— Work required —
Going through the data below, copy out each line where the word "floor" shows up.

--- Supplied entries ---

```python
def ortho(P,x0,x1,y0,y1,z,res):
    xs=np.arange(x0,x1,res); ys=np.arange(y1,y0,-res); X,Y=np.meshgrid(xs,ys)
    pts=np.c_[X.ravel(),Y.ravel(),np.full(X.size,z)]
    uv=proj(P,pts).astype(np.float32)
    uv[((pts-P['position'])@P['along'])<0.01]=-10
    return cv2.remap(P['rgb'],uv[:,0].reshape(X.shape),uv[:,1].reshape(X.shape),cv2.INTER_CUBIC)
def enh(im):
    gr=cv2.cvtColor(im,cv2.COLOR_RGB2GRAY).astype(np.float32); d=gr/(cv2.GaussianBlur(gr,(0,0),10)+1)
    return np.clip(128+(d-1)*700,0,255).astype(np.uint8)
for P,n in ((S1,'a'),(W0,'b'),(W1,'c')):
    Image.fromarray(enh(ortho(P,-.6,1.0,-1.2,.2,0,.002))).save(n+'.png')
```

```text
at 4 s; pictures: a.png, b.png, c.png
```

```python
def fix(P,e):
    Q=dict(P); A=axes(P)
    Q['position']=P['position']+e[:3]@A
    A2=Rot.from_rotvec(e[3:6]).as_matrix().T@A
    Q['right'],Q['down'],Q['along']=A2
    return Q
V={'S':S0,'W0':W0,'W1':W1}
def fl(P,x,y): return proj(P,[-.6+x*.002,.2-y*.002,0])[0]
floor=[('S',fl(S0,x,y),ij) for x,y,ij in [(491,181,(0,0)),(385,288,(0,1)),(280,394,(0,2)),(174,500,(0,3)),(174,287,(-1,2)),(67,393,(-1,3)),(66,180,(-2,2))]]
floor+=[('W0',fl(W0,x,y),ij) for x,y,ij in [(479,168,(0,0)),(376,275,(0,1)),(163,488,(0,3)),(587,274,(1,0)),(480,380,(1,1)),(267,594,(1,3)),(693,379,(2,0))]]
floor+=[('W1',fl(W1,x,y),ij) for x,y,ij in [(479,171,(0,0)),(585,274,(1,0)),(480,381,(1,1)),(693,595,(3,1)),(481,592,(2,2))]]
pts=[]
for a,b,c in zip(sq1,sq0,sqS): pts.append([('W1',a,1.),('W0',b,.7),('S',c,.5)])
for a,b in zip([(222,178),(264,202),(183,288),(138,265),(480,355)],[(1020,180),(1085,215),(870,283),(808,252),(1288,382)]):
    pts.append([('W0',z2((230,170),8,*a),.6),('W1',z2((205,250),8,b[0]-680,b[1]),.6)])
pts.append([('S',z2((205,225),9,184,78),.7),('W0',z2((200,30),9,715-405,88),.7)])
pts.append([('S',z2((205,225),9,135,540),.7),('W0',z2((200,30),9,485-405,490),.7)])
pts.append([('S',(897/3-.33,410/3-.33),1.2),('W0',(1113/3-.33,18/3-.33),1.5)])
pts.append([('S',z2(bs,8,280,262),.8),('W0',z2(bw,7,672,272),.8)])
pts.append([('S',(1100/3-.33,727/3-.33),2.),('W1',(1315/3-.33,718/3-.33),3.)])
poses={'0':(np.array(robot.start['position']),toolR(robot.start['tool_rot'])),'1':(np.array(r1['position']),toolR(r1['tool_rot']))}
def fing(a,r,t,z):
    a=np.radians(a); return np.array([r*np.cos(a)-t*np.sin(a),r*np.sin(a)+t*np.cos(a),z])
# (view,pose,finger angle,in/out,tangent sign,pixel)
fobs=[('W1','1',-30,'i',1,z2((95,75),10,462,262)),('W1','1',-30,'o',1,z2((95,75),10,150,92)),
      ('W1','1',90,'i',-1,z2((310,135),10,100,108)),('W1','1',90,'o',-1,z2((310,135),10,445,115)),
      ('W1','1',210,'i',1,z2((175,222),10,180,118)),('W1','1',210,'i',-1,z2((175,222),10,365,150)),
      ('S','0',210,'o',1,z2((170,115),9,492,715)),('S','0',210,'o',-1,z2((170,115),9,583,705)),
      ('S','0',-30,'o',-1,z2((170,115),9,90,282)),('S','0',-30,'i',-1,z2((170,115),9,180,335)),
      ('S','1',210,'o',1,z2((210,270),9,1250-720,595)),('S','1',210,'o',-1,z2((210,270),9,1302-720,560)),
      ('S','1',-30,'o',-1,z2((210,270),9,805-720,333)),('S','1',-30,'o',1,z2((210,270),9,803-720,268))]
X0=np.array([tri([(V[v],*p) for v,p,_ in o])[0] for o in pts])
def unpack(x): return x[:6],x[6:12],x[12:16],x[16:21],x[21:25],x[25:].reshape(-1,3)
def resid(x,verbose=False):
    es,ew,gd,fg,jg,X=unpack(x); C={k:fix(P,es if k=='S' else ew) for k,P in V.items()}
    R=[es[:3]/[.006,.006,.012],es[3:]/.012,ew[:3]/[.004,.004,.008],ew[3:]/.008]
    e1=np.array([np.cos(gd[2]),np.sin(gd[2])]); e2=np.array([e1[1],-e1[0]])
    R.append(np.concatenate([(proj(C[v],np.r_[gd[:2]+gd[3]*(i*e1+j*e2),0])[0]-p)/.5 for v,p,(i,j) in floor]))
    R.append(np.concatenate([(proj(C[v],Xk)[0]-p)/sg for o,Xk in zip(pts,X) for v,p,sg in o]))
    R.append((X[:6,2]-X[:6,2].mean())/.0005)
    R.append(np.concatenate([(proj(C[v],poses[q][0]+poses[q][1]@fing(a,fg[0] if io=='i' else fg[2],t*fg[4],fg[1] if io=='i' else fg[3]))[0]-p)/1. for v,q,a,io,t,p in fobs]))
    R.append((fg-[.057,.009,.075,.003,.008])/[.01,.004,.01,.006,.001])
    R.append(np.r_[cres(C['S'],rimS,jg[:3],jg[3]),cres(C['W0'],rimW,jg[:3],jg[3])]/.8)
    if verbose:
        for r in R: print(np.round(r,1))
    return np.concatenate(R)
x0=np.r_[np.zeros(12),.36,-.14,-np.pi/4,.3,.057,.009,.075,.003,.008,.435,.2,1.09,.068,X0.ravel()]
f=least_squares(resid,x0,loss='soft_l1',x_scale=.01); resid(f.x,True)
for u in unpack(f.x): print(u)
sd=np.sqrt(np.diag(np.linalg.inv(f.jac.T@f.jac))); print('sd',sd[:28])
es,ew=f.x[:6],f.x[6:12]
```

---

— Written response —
floor=[('S',fl(S0,x,y),ij) for x,y,ij in [(491,181,(0,0)),(385,288,(0,1)),(280,394,(0,2)),(174,500,(0,3)),(174,287,(-1,2)),(67,393,(-1,3)),(66,180,(-2,2))]]
floor+=[('W0',fl(W0,x,y),ij) for x,y,ij in [(479,168,(0,0)),(376,275,(0,1)),(163,488,(0,3)),(587,274,(1,0)),(480,380,(1,1)),(267,594,(1,3)),(693,379,(2,0))]]
floor+=[('W1',fl(W1,x,y),ij) for x,y,ij in [(479,171,(0,0)),(585,274,(1,0)),(480,381,(1,1)),(693,595,(3,1)),(481,592,(2,2))]]
    R.append(np.concatenate([(proj(C[v],np.r_[gd[:2]+gd[3]*(i*e1+j*e2),0])[0]-p)/.5 for v,p,(i,j) in floor]))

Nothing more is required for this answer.